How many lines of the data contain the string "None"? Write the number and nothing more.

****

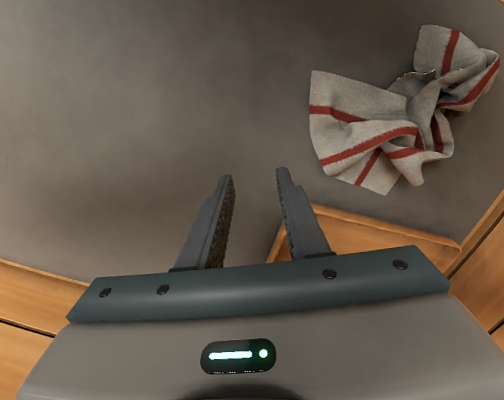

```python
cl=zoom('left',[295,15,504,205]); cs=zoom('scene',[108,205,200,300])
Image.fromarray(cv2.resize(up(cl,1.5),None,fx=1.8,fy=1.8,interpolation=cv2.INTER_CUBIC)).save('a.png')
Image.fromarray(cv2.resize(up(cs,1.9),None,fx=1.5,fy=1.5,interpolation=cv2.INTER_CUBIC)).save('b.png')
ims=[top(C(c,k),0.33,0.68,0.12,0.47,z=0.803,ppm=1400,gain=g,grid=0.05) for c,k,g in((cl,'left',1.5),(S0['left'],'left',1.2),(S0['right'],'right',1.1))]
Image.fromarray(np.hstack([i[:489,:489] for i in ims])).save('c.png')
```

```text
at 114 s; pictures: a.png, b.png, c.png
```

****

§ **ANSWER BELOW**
2